Als Fahrerin hat sie einen engen Zeitplan, schließlich soll jeder sein Essen bekommen, solange es warm ist. Sieben Minuten rechnet Regina Bolgen vom Aussteigen bis sie wieder am Auto ist. Trotzdem versucht sie, sich Zeit zu nehmen.

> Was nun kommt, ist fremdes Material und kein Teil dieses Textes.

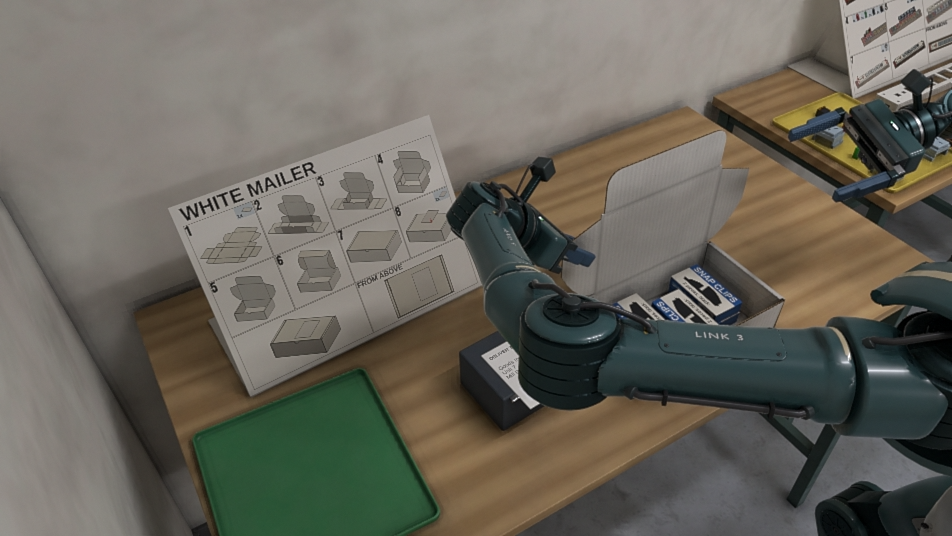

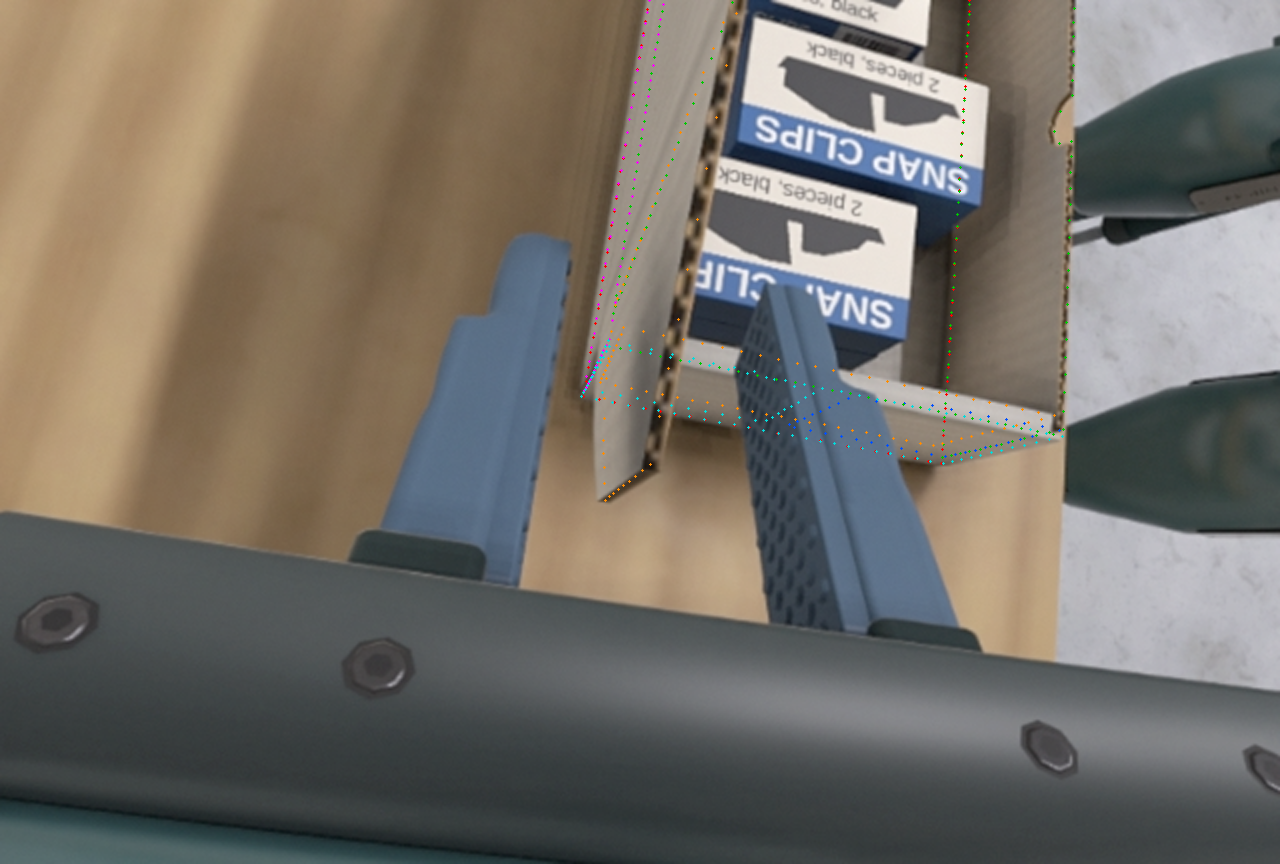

Sie schwört auf Zuverlässigkeit und Freundlichkeit: "Es ist wichtig, wie man vor die Leute tritt. Ich will Freude verbreiten." Ein warmes Essen, nette Worte und ein offenes Ohr sind für die Menschen eine gute Kombination, findet sie.
An der Wohnungstüre im fünften Stock wartet Helga Morbach (88) gestützt auf ihren Rollator. "Das Essen ist gut und abwechslungsreich. Ich bin froh, dass ich mich angemeldet habe. Dann esse ich wenigstens", erzählt sie.
Es gibt viele ältere Menschen, die Vorbehalte gegen Essen auf Rädern haben, auch weil sie sich nicht eingestehen wollen, dass sie Hilfe brauchen.
Die 69-Jährige mag ihren Job bei Essen auf Rädern. "Ich kann viel aus der Arbeit für mich mitnehmen. Ich habe viel über das Alter gelernt." Sie sagt, dass sie jetzt nicht mehr das Bestreben hat, steinalt zu werden. "Wenn die Stunde schlägt, nimmt man sie an", meint Regina Bolgen.